Brady Forrest speaking at the Shanghai hackerspace in November.

What do you think about the Washington Attorney General’s decision to sue a Kickstarter creator for failing to deliver on his promised rewards?

I think it’s a positive, because I think there’s always been the concern of fraud. And this will make people really check their plans before they go on Kickstarter, or Indiegogo, or any of these other crowdfunding sites. Backers will come in more informed. And hopefully, the companies, instead of deciding to launch as soon as they have an idea, will make sure they know how that idea can be made. And if they want to make a thousand, that they can actually make a thousand before they put that up there.
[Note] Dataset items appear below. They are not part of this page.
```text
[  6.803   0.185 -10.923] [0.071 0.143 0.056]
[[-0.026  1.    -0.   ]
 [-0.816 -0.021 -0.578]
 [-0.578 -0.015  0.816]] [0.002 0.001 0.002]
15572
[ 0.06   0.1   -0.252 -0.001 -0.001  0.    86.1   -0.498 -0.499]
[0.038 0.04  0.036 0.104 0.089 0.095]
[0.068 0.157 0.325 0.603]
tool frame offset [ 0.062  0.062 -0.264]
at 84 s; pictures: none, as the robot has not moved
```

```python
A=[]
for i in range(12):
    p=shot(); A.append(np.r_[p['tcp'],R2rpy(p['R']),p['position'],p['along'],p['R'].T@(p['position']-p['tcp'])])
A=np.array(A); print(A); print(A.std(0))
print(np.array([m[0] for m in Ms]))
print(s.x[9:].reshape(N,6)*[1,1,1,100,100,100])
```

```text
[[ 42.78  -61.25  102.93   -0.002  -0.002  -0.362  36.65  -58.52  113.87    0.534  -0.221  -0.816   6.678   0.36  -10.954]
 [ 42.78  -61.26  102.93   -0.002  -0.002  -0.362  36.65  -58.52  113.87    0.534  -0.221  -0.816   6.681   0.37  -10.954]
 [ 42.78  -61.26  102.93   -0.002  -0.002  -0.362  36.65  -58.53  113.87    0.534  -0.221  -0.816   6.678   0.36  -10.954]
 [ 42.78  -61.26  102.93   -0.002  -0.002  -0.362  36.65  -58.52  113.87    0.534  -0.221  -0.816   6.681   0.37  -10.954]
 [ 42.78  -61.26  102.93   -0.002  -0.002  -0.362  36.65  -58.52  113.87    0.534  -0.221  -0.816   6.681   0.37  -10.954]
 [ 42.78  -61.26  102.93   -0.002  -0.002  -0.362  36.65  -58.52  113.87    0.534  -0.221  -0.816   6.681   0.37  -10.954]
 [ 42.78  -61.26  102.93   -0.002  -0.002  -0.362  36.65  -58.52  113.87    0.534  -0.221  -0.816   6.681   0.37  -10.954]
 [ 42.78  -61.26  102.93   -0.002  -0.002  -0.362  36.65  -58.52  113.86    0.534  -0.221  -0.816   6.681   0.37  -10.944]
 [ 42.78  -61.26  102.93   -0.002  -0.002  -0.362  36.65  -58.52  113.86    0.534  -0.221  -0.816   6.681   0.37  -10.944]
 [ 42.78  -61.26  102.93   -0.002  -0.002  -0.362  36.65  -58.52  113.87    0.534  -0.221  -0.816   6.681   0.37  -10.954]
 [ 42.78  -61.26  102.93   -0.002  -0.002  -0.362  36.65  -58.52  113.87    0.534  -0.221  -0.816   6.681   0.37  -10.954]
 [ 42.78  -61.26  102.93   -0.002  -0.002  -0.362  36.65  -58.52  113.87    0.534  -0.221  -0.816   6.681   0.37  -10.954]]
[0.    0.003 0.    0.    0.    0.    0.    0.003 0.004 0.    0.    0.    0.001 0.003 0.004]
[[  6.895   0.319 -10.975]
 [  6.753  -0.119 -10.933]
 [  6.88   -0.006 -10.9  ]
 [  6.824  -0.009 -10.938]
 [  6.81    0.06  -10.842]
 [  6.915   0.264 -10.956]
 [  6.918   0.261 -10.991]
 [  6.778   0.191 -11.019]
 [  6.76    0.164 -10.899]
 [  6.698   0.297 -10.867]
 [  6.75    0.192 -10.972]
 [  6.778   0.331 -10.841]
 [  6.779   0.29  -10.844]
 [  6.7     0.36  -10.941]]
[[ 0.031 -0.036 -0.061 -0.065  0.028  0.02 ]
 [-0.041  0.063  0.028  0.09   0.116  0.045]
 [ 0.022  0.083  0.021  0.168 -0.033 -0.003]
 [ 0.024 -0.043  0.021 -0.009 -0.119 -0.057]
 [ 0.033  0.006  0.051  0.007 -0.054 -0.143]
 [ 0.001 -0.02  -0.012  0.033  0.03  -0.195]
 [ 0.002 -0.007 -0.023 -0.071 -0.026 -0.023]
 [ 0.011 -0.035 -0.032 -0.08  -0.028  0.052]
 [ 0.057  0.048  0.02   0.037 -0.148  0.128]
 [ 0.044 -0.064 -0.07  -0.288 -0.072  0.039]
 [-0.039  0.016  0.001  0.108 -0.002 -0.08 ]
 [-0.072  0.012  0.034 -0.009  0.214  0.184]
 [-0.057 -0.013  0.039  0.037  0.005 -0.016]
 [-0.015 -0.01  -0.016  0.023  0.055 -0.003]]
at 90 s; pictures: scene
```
And that they’re pricing it in such a way that it works for them.

If I see a Kickstarter that has a t-shirt for sale, and the t-shirt costs less than 30 dollars, then I know they’re not making any money off the t-shirt, or it’s an incredibly crappy t-shirt, so either way they’re screwing up.

How valuable is it to have companies in the incubator visit China as a part of Highway1’s program?

I think it’s probably one of the most valuable parts (of the program), because you get access to these factories in a way you wouldn’t otherwise. And you wouldn’t know what is possible if you weren’t over there. and then, because we’re part of PCH, we have access to factories that nobody else would.

So you get to see production at scale. And you start to understand more about the process, because you have to come up with something that can be made by people 10,000 miles away, who don’t speak your language.